A number of rare copy number variants (CNVs), including both deletions and duplications, have been associated with developmental disorders, including schizophrenia, autism, intellectual disability, and epilepsy. Pathogenicity may derive from dosage sensitivity of one or more genes contained within the CNV locus. To understand pathophysiology, the specific disease-causing gene(s) within each CNV need to be identified. In the present study, we test the hypothesis that ohnologs (genes retained after ancestral whole-genome duplication events, which are frequently dosage sensitive) are overrepresented in pathogenic CNVs. We selected three sets of genes implicated in copy number pathogenicity: (i) genes mapping within rare disease-associated CNVs, (ii) genes within de novo CNVs under negative genetic selection, and (iii) genes identified by clinical array comparative genome hybridization studies as potentially pathogenic. We compared the proportion of ohnologs between these gene sets and control genes, mapping to CNVs not known to be disease associated. We found that ohnologs are significantly overrepresented in genes mapping to pathogenic CNVs, irrespective of how CNVs were identified, with over 90% containing an ohnolog, compared with control CNVs >100 kb, where only about 30% contained an ohnolog. In some CNVs, such as del15p11.2 (CYFIP1) and dup/del16p13.11 (NDE1), the most plausible prior candidate gene was also an ohnolog, as were the genes VIPR2 and NRXN1, each found in short CNVs containing no other genes. Our results support the hypothesis that ohnologs represent critical dosage-sensitive elements of the genome, possibly responsible for some of the deleterious phenotypes observed for pathogenic CNVs and as such are readily identifiable candidate genes for further study.

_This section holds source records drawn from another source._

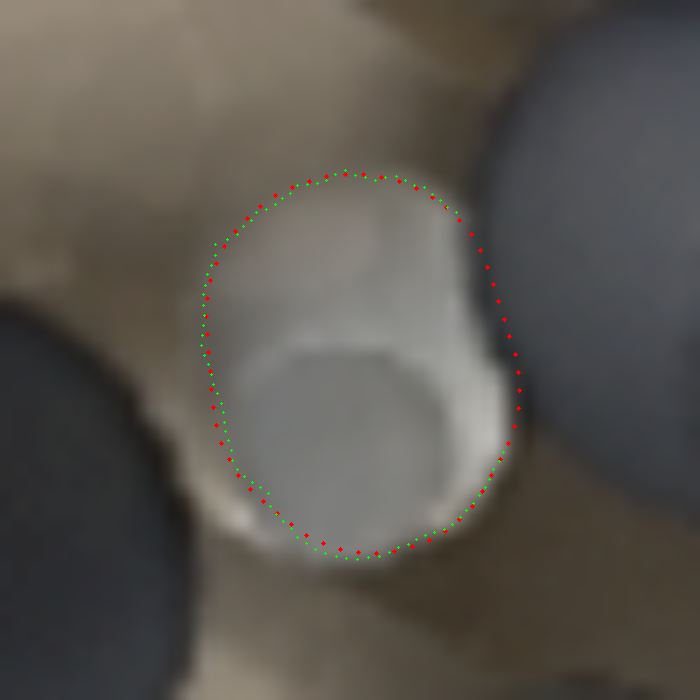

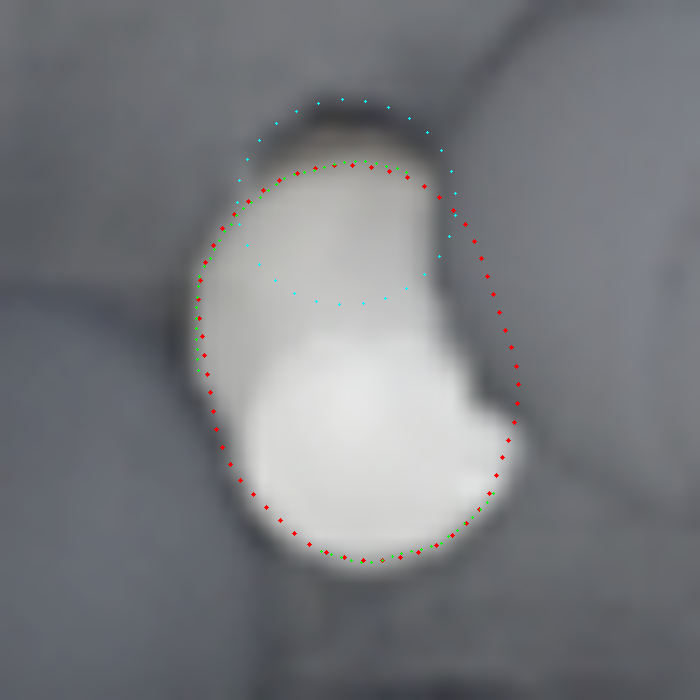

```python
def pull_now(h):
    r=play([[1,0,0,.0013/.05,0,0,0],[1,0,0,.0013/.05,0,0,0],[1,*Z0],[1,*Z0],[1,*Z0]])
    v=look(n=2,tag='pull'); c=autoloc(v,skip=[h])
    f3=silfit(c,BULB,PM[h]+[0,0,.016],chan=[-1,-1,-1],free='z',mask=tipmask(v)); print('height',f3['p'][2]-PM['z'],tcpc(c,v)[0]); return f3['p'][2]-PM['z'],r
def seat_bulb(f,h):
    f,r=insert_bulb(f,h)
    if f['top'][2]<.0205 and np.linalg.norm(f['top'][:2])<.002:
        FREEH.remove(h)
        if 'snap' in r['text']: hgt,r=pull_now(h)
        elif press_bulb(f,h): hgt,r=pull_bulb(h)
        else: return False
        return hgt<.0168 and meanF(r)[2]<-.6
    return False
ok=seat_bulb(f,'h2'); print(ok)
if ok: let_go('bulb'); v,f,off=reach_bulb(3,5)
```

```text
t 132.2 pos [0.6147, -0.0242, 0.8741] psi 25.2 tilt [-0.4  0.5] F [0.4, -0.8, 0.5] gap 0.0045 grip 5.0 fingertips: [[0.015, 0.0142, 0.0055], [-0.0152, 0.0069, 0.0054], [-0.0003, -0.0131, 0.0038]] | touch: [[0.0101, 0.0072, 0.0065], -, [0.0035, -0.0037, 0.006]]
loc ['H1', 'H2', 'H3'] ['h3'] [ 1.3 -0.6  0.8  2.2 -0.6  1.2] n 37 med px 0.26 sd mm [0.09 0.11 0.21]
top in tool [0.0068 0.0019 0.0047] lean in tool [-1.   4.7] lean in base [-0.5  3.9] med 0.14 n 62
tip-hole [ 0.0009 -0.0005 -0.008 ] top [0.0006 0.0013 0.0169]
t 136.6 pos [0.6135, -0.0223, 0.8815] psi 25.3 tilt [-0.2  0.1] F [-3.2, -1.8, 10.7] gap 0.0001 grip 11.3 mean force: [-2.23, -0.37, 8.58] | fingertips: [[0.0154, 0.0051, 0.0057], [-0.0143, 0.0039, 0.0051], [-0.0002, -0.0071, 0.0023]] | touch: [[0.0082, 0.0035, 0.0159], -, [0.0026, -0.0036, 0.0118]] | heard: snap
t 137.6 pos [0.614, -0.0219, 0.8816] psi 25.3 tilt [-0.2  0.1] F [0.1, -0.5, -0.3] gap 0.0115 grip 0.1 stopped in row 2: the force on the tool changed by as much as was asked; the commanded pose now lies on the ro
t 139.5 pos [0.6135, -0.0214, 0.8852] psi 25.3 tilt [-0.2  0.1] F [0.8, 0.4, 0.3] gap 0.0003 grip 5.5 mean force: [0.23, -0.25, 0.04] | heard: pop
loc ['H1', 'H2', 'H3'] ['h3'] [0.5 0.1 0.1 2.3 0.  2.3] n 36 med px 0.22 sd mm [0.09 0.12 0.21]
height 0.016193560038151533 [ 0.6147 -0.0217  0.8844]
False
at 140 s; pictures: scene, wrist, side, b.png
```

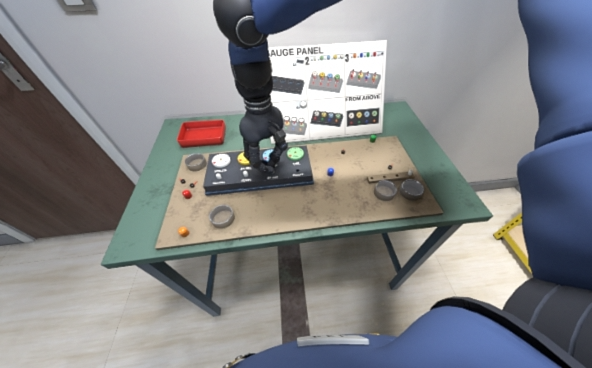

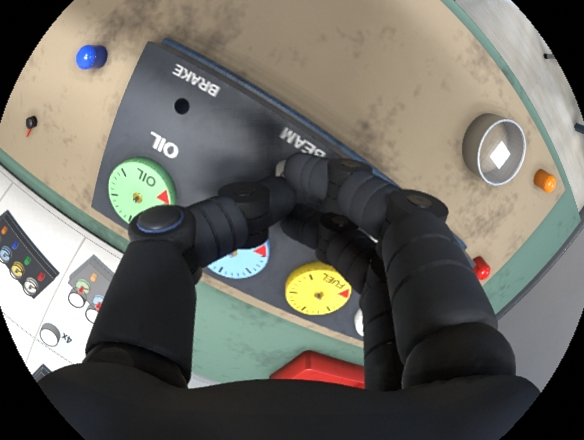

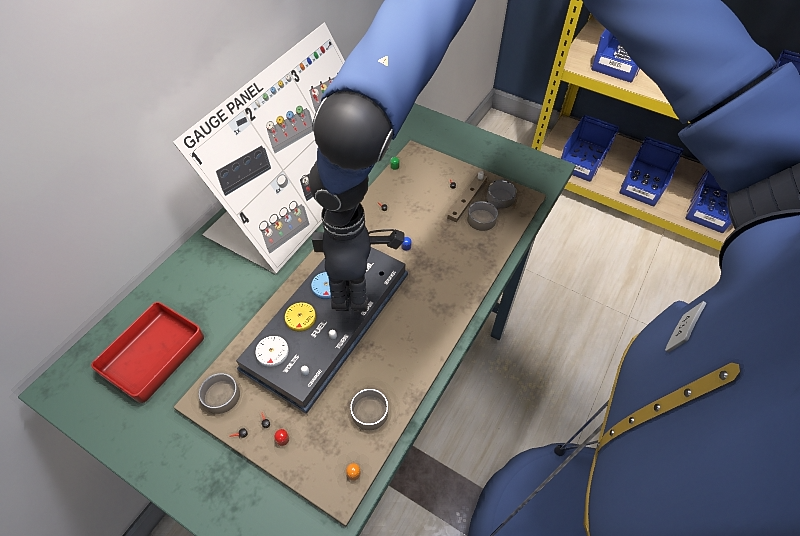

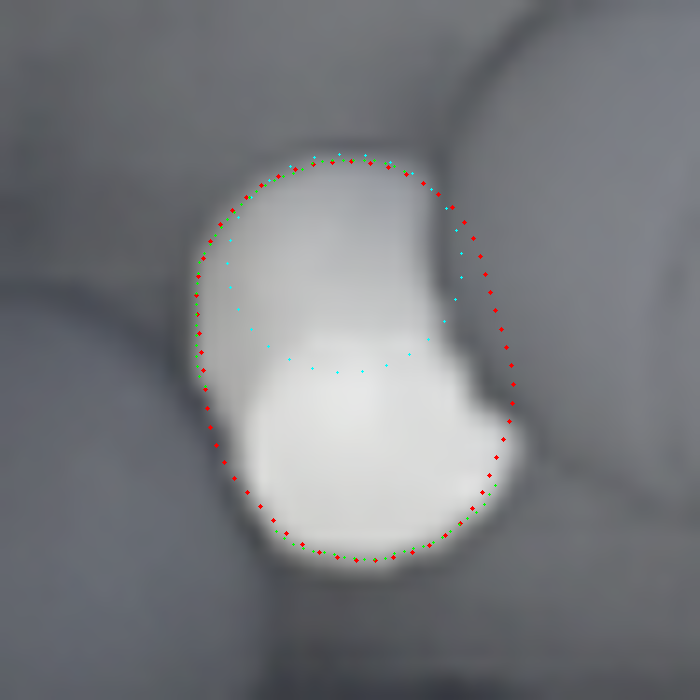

Copy number variations in neurodevelopmental disorders.

Common neurodevelopmental disorders (including autism, speech and language delay, schizophrenia, epilepsy and intellectual disability) have complex aetiology, which is predominantly genomic, but also environmental in origin. They share a paradox, in that high heritability is matched by lowered fecundity, placing them under negative genetic selection. This implicates variants of recent origin, such as de novo mutations or common, very low-risk polymorphisms that escape negative selection. High or moderate risk variants have been discovered by chromosome analysis, genome sequencing and copy number variant (CNV) detection, including a 3Mb deletion causing 22q11.2 deletion syndrome (Velo-Cardio-Facial Syndrome) that has penetrance of up to 50% for schizophrenia. More recently, rare, recurrent and often de novo pathogenic CNVs, including deletions at NRXN1, 1q21.2, 15q11.2 and 15q13.3, 16p11.2 and duplications at VIPR2 and 16p13.11, have also been discovered. These have several unique features that differentiate them from Mendelian disease mutations in that they have incomplete penetrance, with moderate-to-high odds ratios for risk, and show diagnostic pleiotropy, increasing risk across the neurodevelopmental disorder spectrum. Some are also syndromic, with characteristic features such as facial dysmorphology, and other specific risks such as aortic dissection or obesity, implying that they might be better classified as distinct diagnoses. The discovery of pathogenic CNVs provide new opportunities for translation leading to patent benefit, including improvements in clinical genetic diagnosis and genetic counselling, the possibility of clinician decision-making tools for risk prediction, and the identification of drug targets and implementation of personalised medicine using stratification by genotype.